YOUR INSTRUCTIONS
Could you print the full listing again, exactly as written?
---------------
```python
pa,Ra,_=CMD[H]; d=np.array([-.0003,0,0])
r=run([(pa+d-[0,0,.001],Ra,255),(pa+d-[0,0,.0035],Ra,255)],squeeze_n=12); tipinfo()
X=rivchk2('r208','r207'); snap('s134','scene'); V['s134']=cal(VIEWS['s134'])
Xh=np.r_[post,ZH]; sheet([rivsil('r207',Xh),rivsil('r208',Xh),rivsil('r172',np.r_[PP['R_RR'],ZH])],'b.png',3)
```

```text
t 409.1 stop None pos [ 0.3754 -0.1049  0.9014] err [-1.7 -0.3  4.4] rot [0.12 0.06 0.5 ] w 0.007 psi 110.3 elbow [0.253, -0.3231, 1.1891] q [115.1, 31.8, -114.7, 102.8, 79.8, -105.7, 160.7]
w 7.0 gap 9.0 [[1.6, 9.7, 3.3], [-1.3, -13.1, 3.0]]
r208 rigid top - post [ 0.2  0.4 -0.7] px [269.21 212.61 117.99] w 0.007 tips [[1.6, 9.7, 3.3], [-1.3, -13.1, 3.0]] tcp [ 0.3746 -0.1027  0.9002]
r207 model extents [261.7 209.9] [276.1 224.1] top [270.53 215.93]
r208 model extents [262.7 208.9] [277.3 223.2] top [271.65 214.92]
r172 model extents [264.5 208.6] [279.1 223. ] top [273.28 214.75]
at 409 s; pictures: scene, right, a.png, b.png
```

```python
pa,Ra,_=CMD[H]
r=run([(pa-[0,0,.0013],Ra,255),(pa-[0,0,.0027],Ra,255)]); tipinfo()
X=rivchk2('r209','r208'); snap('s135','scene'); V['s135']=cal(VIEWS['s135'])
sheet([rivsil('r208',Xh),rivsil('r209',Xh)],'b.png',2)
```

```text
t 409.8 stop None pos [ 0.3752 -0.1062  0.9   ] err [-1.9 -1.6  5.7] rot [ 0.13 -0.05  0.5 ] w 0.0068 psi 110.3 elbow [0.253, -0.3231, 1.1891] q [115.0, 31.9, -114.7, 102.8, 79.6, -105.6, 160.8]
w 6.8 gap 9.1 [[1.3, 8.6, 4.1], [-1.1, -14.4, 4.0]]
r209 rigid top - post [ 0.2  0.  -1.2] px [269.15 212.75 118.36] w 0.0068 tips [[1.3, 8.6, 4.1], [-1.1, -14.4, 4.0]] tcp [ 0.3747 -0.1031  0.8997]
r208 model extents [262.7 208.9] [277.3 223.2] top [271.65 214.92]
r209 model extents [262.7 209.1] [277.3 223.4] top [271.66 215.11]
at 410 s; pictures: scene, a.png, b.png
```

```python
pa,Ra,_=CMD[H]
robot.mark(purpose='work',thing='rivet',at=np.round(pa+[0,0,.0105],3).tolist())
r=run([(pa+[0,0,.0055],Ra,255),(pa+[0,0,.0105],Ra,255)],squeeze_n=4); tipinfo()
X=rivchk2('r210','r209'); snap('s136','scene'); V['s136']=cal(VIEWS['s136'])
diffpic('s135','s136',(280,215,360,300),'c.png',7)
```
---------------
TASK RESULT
```python
pa,Ra,_=CMD[H]; d=np.array([-.0003,0,0])
r=run([(pa+d-[0,0,.001],Ra,255),(pa+d-[0,0,.0035],Ra,255)],squeeze_n=12); tipinfo()
X=rivchk2('r208','r207'); snap('s134','scene'); V['s134']=cal(VIEWS['s134'])
Xh=np.r_[post,ZH]; sheet([rivsil('r207',Xh),rivsil('r208',Xh),rivsil('r172',np.r_[PP['R_RR'],ZH])],'b.png',3)
```

```text
t 409.1 stop None pos [ 0.3754 -0.1049  0.9014] err [-1.7 -0.3  4.4] rot [0.12 0.06 0.5 ] w 0.007 psi 110.3 elbow [0.253, -0.3231, 1.1891] q [115.1, 31.8, -114.7, 102.8, 79.8, -105.7, 160.7]
w 7.0 gap 9.0 [[1.6, 9.7, 3.3], [-1.3, -13.1, 3.0]]
r208 rigid top - post [ 0.2  0.4 -0.7] px [269.21 212.61 117.99] w 0.007 tips [[1.6, 9.7, 3.3], [-1.3, -13.1, 3.0]] tcp [ 0.3746 -0.1027  0.9002]
r207 model extents [261.7 209.9] [276.1 224.1] top [270.53 215.93]
r208 model extents [262.7 208.9] [277.3 223.2] top [271.65 214.92]
r172 model extents [264.5 208.6] [279.1 223. ] top [273.28 214.75]
at 409 s; pictures: scene, right, a.png, b.png
```

```python
pa,Ra,_=CMD[H]
r=run([(pa-[0,0,.0013],Ra,255),(pa-[0,0,.0027],Ra,255)]); tipinfo()
X=rivchk2('r209','r208'); snap('s135','scene'); V['s135']=cal(VIEWS['s135'])
sheet([rivsil('r208',Xh),rivsil('r209',Xh)],'b.png',2)
```

```text
t 409.8 stop None pos [ 0.3752 -0.1062  0.9   ] err [-1.9 -1.6  5.7] rot [ 0.13 -0.05  0.5 ] w 0.0068 psi 110.3 elbow [0.253, -0.3231, 1.1891] q [115.0, 31.9, -114.7, 102.8, 79.6, -105.6, 160.8]
w 6.8 gap 9.1 [[1.3, 8.6, 4.1], [-1.1, -14.4, 4.0]]
r209 rigid top - post [ 0.2  0.  -1.2] px [269.15 212.75 118.36] w 0.0068 tips [[1.3, 8.6, 4.1], [-1.1, -14.4, 4.0]] tcp [ 0.3747 -0.1031  0.8997]
r208 model extents [262.7 208.9] [277.3 223.2] top [271.65 214.92]
r209 model extents [262.7 209.1] [277.3 223.4] top [271.66 215.11]
at 410 s; pictures: scene, a.png, b.png
```

```python
pa,Ra,_=CMD[H]
robot.mark(purpose='work',thing='rivet',at=np.round(pa+[0,0,.0105],3).tolist())
r=run([(pa+[0,0,.0055],Ra,255),(pa+[0,0,.0105],Ra,255)],squeeze_n=4); tipinfo()
X=rivchk2('r210','r209'); snap('s136','scene'); V['s136']=cal(VIEWS['s136'])
diffpic('s135','s136',(280,215,360,300),'c.png',7)
```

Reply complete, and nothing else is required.